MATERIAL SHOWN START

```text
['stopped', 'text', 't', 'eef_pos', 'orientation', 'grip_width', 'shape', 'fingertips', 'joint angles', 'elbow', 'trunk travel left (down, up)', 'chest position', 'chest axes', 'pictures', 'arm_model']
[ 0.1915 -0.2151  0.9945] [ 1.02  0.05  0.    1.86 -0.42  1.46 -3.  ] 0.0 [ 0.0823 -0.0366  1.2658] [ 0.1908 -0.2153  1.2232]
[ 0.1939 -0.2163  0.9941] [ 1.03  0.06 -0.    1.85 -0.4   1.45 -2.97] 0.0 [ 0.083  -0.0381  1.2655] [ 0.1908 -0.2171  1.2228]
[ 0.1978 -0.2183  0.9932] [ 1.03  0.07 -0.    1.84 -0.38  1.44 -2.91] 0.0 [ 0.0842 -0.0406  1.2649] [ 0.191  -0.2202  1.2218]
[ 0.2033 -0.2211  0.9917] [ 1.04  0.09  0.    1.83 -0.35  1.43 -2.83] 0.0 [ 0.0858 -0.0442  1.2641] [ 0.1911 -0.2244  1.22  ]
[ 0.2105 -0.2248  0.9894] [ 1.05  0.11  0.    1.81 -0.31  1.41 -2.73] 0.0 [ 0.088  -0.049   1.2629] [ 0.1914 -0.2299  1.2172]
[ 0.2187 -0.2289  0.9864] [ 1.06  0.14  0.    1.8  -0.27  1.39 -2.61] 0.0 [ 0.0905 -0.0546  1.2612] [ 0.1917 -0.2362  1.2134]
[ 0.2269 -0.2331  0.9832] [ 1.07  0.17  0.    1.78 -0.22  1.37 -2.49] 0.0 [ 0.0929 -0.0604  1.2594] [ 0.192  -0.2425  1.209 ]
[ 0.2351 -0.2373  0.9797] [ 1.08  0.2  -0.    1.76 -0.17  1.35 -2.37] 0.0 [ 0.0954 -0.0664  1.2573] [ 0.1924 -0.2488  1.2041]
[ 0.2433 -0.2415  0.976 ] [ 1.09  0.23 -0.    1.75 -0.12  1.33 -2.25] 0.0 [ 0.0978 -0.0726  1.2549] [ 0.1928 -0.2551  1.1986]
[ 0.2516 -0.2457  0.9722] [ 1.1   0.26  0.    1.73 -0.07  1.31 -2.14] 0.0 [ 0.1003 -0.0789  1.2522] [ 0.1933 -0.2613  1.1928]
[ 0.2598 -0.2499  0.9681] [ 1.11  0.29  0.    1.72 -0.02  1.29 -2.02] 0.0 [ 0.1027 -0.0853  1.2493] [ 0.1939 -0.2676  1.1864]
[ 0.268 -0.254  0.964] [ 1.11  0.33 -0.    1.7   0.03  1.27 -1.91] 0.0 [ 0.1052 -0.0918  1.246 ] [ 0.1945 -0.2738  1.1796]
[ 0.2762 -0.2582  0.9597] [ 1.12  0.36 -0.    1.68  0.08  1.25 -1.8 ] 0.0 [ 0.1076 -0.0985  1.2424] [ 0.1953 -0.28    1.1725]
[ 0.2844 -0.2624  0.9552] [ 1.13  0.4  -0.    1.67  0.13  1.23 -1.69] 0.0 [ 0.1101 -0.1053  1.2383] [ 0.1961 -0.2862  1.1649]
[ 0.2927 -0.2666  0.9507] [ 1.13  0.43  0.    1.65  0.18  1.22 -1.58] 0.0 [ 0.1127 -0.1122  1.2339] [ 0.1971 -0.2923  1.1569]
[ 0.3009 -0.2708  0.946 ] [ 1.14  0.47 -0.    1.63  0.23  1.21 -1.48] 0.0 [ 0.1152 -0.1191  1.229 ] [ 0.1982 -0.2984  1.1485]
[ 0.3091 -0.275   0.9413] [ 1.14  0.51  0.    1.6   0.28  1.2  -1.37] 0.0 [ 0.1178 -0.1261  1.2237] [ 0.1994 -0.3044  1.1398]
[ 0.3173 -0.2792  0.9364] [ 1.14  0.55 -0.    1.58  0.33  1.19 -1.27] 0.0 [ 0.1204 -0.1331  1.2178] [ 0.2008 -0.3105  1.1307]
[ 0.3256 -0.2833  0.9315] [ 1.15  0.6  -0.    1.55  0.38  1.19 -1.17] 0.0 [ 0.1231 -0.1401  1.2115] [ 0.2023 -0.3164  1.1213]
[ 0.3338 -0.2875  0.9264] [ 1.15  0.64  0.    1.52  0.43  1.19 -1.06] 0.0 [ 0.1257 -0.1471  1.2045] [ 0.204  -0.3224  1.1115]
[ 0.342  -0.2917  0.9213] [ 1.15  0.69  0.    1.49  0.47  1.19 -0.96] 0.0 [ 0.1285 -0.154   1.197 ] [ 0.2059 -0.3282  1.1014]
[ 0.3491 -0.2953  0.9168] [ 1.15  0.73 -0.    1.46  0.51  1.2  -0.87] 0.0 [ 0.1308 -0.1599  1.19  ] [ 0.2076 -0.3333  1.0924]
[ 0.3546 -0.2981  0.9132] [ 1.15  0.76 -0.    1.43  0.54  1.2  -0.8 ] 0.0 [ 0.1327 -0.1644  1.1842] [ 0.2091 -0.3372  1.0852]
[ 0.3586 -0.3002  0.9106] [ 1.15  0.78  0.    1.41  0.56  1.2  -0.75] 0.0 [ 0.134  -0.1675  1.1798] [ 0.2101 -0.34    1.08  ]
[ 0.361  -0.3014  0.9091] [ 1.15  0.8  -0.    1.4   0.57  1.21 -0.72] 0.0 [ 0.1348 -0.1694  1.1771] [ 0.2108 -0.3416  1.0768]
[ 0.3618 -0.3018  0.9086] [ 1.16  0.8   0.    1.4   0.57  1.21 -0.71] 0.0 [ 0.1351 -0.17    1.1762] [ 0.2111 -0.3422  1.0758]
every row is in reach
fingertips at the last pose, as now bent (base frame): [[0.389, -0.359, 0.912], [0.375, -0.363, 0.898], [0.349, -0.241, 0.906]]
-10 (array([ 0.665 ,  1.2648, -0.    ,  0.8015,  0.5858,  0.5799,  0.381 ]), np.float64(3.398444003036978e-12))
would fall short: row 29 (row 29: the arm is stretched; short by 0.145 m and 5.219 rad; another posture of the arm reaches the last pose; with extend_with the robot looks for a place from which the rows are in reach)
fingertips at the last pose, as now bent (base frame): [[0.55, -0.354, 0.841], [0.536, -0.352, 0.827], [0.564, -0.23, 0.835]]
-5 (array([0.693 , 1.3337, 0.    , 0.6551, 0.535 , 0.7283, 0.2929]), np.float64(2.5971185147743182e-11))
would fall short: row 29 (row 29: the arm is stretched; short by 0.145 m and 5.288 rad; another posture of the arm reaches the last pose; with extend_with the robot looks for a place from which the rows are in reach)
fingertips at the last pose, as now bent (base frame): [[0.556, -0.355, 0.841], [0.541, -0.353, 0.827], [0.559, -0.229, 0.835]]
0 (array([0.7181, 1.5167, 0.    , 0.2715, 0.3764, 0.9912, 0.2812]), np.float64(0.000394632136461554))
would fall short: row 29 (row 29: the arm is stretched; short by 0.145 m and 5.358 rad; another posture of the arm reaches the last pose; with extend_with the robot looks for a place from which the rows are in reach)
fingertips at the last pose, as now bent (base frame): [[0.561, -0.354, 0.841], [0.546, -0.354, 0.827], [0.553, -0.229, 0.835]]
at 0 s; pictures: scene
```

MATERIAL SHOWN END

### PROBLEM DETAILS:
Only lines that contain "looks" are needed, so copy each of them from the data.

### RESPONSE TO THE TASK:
would fall short: row 29 (row 29: the arm is stretched; short by 0.145 m and 5.219 rad; another posture of the arm reaches the last pose; with extend_with the robot looks for a place from which the rows are in reach)
would fall short: row 29 (row 29: the arm is stretched; short by 0.145 m and 5.288 rad; another posture of the arm reaches the last pose; with extend_with the robot looks for a place from which the rows are in reach)
would fall short: row 29 (row 29: the arm is stretched; short by 0.145 m and 5.358 rad; another posture of the arm reaches the last pose; with extend_with the robot looks for a place from which the rows are in reach)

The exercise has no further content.